Le statut de l’élu devra encourager à embrasser ce parcours, cet engagement extraordinairement respectable qui consiste à représenter ses concitoyens.
Mesdames, messieurs les sénateurs, le Gouvernement entend l’effort d’exemplarité qui est entrepris avec cette proposition de loi. Il y est favorable parce qu’il s’agit d’un pas important. Mais ce texte ne saurait être satisfaisant par lui-même. Il faudra lui donner un aboutissement, faire d’autres pas. Vous avez commencé ; il faudra continuer !

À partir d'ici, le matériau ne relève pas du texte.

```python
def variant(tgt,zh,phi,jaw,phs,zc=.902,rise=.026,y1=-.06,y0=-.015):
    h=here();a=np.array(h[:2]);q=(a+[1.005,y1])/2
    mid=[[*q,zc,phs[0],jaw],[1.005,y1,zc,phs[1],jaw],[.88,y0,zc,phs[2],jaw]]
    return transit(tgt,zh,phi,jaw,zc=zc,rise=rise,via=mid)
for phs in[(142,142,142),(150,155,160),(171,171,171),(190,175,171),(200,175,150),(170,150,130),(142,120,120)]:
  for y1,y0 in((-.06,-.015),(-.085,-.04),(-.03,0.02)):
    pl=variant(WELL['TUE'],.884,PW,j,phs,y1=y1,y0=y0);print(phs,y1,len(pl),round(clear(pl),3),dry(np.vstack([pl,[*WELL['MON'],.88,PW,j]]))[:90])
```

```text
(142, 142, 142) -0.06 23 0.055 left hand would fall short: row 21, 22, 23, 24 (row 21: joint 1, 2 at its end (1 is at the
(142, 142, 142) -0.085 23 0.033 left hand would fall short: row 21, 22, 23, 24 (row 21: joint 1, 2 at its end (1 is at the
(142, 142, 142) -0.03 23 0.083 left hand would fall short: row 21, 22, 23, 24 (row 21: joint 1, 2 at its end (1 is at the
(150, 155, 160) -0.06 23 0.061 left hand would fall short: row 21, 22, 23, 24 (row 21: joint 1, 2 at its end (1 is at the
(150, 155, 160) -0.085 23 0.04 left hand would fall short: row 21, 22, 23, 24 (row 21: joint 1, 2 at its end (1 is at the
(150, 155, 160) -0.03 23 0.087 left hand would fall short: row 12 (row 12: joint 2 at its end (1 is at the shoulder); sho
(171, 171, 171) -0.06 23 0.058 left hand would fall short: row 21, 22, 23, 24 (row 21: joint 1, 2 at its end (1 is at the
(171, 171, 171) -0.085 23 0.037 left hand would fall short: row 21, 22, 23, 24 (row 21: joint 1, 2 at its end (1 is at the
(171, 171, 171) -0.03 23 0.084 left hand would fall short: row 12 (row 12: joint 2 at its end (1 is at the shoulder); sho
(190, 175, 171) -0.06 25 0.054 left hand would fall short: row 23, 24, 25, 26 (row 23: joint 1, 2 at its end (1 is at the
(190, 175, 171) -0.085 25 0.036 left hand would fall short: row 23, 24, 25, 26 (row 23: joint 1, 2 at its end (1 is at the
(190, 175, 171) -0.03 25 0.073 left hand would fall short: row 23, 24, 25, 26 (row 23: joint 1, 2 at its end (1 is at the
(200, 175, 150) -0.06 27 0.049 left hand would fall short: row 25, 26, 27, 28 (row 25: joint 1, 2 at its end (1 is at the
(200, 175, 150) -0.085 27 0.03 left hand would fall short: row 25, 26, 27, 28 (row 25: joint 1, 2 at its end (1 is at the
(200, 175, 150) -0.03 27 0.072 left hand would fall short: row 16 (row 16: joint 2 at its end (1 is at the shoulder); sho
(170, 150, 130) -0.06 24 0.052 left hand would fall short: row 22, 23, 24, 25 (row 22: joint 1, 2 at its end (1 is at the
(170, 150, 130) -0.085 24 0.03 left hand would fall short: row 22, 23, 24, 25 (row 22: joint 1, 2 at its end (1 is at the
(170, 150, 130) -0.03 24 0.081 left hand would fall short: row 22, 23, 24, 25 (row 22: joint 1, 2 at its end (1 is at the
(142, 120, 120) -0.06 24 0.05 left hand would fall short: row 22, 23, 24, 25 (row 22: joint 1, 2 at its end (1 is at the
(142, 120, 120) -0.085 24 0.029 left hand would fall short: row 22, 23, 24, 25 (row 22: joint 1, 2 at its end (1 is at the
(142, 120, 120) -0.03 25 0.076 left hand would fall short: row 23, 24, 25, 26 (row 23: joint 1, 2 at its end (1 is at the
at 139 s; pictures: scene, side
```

Les deux textes relatifs au non-cumul des mandats seront discutés prochainement. Ils seront, me semble-t-il, l’aboutissement de la logique d’exemplarité que nous entamons aujourd’hui : parce qu’il y aura le non-cumul des mandats, il y aura, de fait, le non-cumul des indemnités.
Je vous remercie donc, monsieur le président Mézard, de votre utile contribution à la concrétisation des engagements du Président de la République et du Gouvernement en la matière. Je n’en attendais pas moins de vous ! (Applaudissements sur les travées du groupe socialiste, du groupe CRC et du groupe écologiste, ainsi que sur certaines travées du RDSE et de l’UDI-UC.)
M. Jean-Pierre Sueur, président de la commission des lois. Excellent !
M. le président. En accord avec M. Mézard, auteur de la proposition de loi organique et président du groupe du RDSE, et avec M. le président de la commission des lois, la suite de la discussion est renvoyée à une séance ultérieure.
Mes chers collègues, avant d’aborder la suite de l’ordre du jour, nous allons interrompre nos travaux pour quelques instants.
La séance est suspendue.
(La séance, suspendue à dix-huit heures trente-cinq, est reprise à dix-huit heures quarante.)
M. le président. La séance est reprise.